[Wilderness of Mirrors] "Areia e Sangue" - Meet-Up de RPG de Dezembro

Tudo quase começou com um telefonema... Este agente singelo, com pretensões de ser promotor do potencial lúdico do RPG em Portugal e em trânsito por via fêrrea, Setúbal-Lisboa, recebe um telefonema do Ricardo Madeira, doravante referido como Agente RM, a anunciar-lhe que lhe esperam um número inédito de jogadores de RPG para jogarem um qualquer jogo que eu possa trazer com a minha pessoa. Eu João Rafael Mariano, doravante referido como Agente JR, estava ciente dos riscos que tal missão acarretava: correr um jogo da vanguarda (Wilderness of Mirrors), minimalista e ainda em desnvolvimento, baseado num género que não domino (espionagem), para um conjunto de pessoas que não conheço... Mas não desisti... Se não desisti quando li de uma enfiada só um jogo chamado Bachannal, raios!, não seria agora que não ia tomar riscos!

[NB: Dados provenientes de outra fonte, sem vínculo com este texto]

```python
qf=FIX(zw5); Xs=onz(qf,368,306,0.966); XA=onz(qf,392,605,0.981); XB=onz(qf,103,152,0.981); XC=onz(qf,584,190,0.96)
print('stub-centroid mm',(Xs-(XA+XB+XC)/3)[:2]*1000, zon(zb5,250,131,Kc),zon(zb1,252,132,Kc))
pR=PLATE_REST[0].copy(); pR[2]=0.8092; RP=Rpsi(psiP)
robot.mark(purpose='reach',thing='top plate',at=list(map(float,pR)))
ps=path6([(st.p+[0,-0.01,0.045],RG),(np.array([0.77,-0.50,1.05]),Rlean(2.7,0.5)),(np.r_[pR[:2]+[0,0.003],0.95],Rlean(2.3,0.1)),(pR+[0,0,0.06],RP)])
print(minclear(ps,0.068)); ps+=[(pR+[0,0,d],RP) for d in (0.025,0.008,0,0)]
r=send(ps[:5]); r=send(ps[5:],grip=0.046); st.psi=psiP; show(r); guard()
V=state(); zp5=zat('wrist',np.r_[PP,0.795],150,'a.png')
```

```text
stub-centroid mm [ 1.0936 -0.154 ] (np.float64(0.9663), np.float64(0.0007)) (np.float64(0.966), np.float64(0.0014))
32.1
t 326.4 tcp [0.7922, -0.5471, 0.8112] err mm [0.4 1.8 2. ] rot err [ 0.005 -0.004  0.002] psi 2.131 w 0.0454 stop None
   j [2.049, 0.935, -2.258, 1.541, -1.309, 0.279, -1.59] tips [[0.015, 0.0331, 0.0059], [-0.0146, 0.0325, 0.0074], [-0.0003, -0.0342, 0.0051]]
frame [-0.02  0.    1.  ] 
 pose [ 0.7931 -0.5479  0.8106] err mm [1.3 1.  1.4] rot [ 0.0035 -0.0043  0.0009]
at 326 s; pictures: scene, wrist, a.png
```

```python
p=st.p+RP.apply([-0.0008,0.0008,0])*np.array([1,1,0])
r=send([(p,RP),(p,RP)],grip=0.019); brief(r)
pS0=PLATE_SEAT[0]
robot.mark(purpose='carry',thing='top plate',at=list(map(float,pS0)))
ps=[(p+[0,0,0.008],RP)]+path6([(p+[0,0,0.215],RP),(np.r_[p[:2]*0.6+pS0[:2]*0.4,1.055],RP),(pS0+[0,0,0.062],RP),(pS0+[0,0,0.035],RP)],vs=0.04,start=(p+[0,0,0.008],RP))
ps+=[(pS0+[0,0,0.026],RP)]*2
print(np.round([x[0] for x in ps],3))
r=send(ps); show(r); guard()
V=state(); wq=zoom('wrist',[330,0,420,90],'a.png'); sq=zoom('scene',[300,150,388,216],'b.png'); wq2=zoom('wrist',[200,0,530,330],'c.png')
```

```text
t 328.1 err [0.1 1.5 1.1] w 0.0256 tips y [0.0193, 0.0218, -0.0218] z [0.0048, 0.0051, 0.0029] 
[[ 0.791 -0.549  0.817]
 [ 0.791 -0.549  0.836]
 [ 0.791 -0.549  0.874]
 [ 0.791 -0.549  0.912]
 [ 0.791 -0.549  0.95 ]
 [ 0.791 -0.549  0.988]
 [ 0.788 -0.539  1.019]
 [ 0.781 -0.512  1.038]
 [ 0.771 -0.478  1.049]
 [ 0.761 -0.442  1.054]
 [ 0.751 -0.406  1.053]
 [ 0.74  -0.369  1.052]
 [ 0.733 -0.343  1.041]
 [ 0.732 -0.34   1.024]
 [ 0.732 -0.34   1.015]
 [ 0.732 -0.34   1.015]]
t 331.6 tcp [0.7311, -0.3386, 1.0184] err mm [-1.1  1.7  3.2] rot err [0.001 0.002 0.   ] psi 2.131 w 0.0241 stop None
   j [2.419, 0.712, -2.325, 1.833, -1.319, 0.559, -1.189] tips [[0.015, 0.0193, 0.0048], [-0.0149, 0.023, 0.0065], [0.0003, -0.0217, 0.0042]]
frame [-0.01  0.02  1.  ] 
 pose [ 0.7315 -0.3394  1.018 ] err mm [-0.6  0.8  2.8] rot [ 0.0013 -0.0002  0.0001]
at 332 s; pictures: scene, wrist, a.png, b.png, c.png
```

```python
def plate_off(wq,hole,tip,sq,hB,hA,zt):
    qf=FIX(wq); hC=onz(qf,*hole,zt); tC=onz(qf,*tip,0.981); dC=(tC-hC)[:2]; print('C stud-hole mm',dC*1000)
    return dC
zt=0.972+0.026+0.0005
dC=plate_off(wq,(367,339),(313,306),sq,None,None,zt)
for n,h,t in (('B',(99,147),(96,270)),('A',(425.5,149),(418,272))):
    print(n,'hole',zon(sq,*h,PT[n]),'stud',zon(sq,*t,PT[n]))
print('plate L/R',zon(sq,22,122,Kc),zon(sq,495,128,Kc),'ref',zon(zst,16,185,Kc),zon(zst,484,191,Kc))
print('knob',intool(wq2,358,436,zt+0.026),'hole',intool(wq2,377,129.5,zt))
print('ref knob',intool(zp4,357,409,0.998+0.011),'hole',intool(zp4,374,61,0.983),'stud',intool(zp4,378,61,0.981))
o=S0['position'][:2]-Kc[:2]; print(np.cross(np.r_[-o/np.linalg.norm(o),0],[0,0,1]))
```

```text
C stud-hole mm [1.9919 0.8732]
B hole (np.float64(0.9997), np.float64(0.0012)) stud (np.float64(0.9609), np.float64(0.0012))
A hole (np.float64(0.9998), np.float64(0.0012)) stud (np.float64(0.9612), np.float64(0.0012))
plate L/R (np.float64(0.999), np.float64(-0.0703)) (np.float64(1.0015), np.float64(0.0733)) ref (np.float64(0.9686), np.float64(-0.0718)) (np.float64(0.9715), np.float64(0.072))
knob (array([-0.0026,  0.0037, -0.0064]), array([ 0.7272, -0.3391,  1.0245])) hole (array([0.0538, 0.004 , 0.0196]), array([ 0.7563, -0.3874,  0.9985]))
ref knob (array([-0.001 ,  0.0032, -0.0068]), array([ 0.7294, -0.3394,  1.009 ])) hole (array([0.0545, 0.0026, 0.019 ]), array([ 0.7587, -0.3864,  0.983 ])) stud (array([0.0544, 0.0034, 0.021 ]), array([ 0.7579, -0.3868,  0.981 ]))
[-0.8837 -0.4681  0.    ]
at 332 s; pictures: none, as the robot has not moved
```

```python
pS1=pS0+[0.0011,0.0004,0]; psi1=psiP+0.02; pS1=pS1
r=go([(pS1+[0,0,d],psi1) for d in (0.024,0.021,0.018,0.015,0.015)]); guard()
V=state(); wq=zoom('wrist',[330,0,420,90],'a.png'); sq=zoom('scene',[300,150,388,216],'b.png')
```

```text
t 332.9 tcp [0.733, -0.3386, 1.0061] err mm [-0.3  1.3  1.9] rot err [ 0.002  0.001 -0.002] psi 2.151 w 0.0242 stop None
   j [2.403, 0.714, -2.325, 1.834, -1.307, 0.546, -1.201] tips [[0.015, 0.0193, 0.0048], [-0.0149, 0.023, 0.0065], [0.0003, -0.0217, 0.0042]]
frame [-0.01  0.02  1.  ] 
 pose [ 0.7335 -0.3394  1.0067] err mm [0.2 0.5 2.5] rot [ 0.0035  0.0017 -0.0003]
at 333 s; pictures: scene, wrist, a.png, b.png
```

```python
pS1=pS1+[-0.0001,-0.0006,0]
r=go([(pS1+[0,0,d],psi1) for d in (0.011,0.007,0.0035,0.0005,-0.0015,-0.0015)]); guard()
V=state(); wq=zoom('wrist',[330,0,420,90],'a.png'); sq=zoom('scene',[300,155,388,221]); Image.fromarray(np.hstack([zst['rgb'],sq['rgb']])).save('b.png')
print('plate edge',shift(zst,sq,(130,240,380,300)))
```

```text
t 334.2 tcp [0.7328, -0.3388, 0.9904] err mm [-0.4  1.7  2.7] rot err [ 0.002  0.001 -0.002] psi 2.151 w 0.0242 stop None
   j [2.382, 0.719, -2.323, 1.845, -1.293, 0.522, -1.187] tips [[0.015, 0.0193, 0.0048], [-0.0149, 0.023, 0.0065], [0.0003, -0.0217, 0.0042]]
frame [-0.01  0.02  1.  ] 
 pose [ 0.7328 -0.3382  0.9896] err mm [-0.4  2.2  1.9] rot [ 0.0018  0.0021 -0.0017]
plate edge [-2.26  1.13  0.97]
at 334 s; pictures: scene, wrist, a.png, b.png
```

Mal cheguei deparei-me com 9 pessoas prontas a jogar (incluíndo eu e o Agente RM). Tentámos dividir o grupo em dois, acabando por ficar 3 jogadores para cada lado incluíndo GMs. Os meu jogadores foram aliciados pela ideia de ser um jogo de espiões face ao alcance mais genérico do Primetime Adventures, o RPG de séries de TV dramáticas que o Agente RM iria correr e que implica a criação de uma série de TV que nunca existiu.

Os jogadores, agora transformados agentes recrutados in loco para esta missão e cujos verdadeiros nomes nunca saberei (até eles aparecerem aqui, registarem-se, comentarem este Relatório de Jogo e revelarem quem são, claro!) mostraram-se especialmente curiosos quanto aos diferentes aspectos mencionados do jogo mencionados aqui. Apesar de terem experiências de jogo semelhantes entre eles mas diferentes das minhas (especialmente na duração prolongada das suas campanhas de Dungeon & Dragons) aceitaram de bom grado e pareceram-me ansiosos em experimentar as ideias inovadoras do Wilderness of Mirrors (e basicamente as únicas escritas no documento de jogo que se resume a umas paupérrimas 15 páginas, num exemplo claro de "less is too little").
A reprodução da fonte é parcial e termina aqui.